The close relationship between these early herders and goats can be seen in the very foundations of the settlement itself, with several bricks from the archaeological site of Ganj Dareh bearing the imprint of cloven goat hooves.

These weren’t just incidental impressions. These were the hoofprints of the deal. The goat wrote its signature into the walls of civilisation ten millennia before we got round to inventing writing.

Because the advent of livestock domestication helped pave the way for larger populations and complex societies, animal geneticist David MacHugh describes Ganj Dareh as “the ‘ground zero’ for goat domestication, or close to it”, one of the pivotal moments in prehistory.

That’s not a small claim. That’s the goat taking partial credit for Athens, Rome, and eventually the internet. And we think they can’t read.

The early herders were already practicing intelligent husbandry from the start. Hunters and herders target different kinds of animals. Hunters are after the big return, so they go for large adults. Herders care less about individual size, focusing on keeping females alive to sustain and grow the herd. The bone evidence shows this shift clearly, fewer large males, more older females, a herd being managed rather than hunted.

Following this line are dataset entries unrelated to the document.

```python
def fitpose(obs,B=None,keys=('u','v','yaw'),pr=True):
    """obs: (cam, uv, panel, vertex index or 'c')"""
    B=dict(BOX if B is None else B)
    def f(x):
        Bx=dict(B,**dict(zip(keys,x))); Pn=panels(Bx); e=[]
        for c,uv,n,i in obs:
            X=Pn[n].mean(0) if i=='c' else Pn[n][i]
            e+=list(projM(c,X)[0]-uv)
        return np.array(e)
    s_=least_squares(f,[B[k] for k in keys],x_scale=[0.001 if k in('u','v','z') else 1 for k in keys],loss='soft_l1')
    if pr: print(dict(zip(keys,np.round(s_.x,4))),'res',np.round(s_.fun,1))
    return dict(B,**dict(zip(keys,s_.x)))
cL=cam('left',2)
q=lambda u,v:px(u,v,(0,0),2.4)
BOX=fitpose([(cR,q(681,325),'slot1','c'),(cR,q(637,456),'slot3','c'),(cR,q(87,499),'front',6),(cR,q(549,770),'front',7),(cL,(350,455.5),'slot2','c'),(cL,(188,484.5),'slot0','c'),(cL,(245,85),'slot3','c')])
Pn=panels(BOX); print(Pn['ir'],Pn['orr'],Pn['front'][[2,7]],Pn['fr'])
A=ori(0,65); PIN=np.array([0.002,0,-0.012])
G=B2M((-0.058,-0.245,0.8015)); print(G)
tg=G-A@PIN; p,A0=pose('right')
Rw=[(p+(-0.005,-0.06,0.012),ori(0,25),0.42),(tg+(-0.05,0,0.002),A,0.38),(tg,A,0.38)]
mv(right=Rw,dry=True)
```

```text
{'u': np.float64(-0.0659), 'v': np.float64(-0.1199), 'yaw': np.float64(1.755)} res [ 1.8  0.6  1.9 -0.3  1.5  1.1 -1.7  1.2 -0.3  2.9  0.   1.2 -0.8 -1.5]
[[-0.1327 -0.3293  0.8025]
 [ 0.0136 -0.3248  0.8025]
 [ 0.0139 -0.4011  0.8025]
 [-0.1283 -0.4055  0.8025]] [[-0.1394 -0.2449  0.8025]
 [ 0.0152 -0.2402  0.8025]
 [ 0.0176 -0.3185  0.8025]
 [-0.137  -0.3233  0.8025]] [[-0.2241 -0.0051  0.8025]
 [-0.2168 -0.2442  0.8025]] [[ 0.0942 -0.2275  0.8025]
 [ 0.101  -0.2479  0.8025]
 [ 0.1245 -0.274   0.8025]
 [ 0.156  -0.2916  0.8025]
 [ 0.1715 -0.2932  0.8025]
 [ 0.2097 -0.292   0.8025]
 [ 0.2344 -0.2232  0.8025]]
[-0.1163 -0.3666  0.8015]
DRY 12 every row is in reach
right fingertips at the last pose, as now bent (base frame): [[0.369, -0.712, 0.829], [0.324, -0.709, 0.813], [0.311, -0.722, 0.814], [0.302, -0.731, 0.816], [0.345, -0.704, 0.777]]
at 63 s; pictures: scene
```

There were even signs of reduced Y chromosome diversity in the ancient DNA, meaning fewer males were allowed to breed, leading to an increased tendency of relatives mating, the genetic signature of early, deliberate husbandry.

Ten thousand years of genetic legacy. And their descendants are still testing your fences on a Tuesday morning.

Why The Goat and Not Something More Glamorous

why goats were domesticated first

The obvious question is why the goat. Why not a larger animal with more meat? Why not start with cattle or horses, animals that seem more obviously impressive?

The answer is because early humans were pragmatic and the goat was ideally suited to the terrain, the climate, and the realities of life with limited infrastructure.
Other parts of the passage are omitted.